To handle the volume at Academy Bank, a savvy employee realized the need to automate some tedious, repetitive tasks. They used a low-code platform to build a tool for tracking application statuses and generating reports. This created an end-to-end loan approval process, which helped process more Paycheck Protection Program (PPP) applications, reduced manual repetition and improved visibility.
Another financial service that relies heavily on low-code is nCino, a cloud-based bank operating system. nCino, which recently had one of the highest U.S. tech IPOs in recent times, built an entire automated business on top of Salesforce using a combination of some-code and cloud-first strategy.
As banks behave more like tech companies, they need to evaluate their DevOps approach. “Leverage scale from low-code and cloud combined,” recommends Ellis. “Use the power of the cloud to push solutions to a broad base of customers all over the world.”
4. Workplace Safety
Low-code helps build corporate social distancing applications
Many companies are considering their post-pandemic return to the workplace. Purpose-built low-code applications could be utilized to keep a log of fever checks and enable limited-exposure collaboration.
Work.com, for example, offers employee health tracking, contract-tracing and workplace-planning applications to reduce risk and enforce social distancing guidelines. For example, elevator use could be optimized to avoid crowding a tight space, Ellis said.
5. Distance Learning
COVID has forced many schools online. Some, like Case Western, are getting creative with augmented reality HoloLens. Other schools are implementing things such as financial aid chatbots or updating their old ERP systems.
Low-code could assist these distance learning initiatives or complement the EdTech platforms already in use. Over 100 universities worldwide already use low-code platforms within their online education curriculum.

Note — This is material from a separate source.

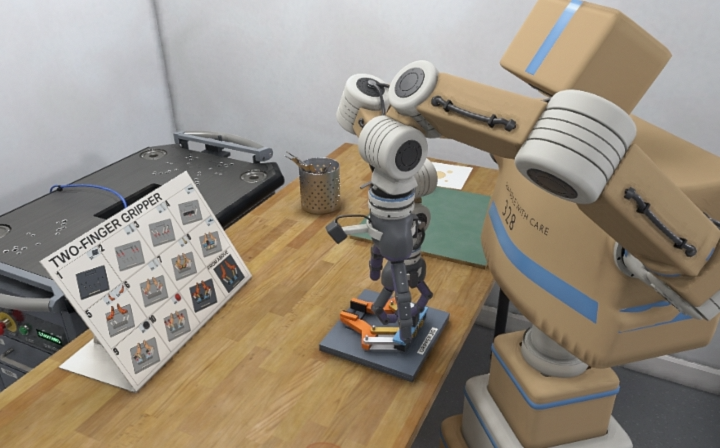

Digital Transformation 2.0 Is All About Automation
Digital transformation initiatives have been brewing for years. But now, greater forces are driving immediate change—and this time, we’re all in on automation.

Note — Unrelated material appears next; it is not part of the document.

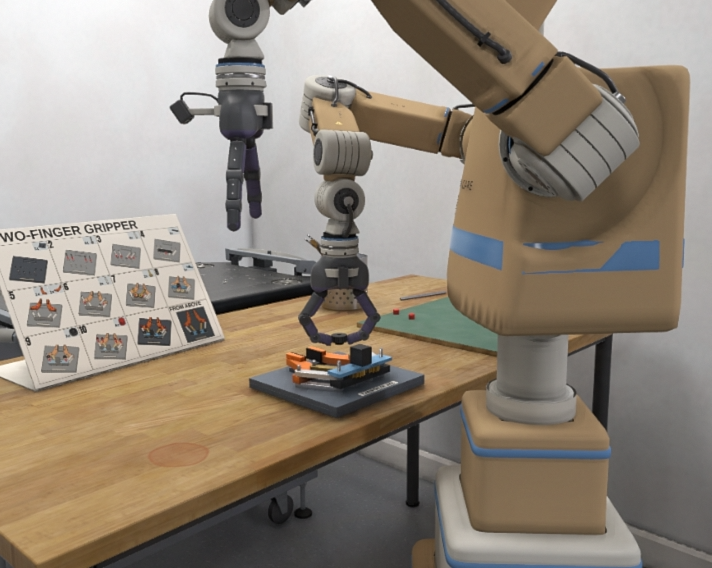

The emphasis is now on optimizing and refining digital processes. “Utilizing low-code, businesses are taking processes that were very manual, error-prone, simplistic or repetitive, and automating it into a process that ensures consistency,” said Ellis.
The above case studies demonstrate how low-code, in practice, is not only reshaping brick and mortal and traditional IT but ushering a new focus on automation and event-triggering for digital organizations, helping them adapt to turbulent times.
The need to automate business processes pervades all companies. Ellis positively identifies an “uptick in low-code momentum these days across all customers.” For example, over two months, Salesforce noticed an increase from 160 million screen flow executions (automated workflows) to 200 million screen flows per month.
Low-Code In Our Desperate Hour
2020 is a challenging year. Now in the thick of a global pandemic, economies have been severely affected. However, citizen development technologies offer solutions. According to Ellis, low-code is truly “saving people—in terms of lives, businesses and livelihoods.”
Of course, low-code platforms are no silver bullet and present a trade-off. Companies gain speed and agility, yet they move infrastructure dependencies to a third party. If not well-adopted or governed properly, low-code could enable shadow IT to proliferate. Ellis believes these concerns are negligible. “The value you bring is expertise and industry knowledge,” he said. The abstraction layer is worth it to “to move away from having to reinvent the wheel.”
For Ellis, broader low-code adoption is on the horizon. “We’ve seen huge increases and inbound interest and use of low-code technologies. More and more people are opening up to it,” he said. Though low-code is certainly in vogue amid the pandemic, low-code tools leveraged today could be here to stay for the long-term.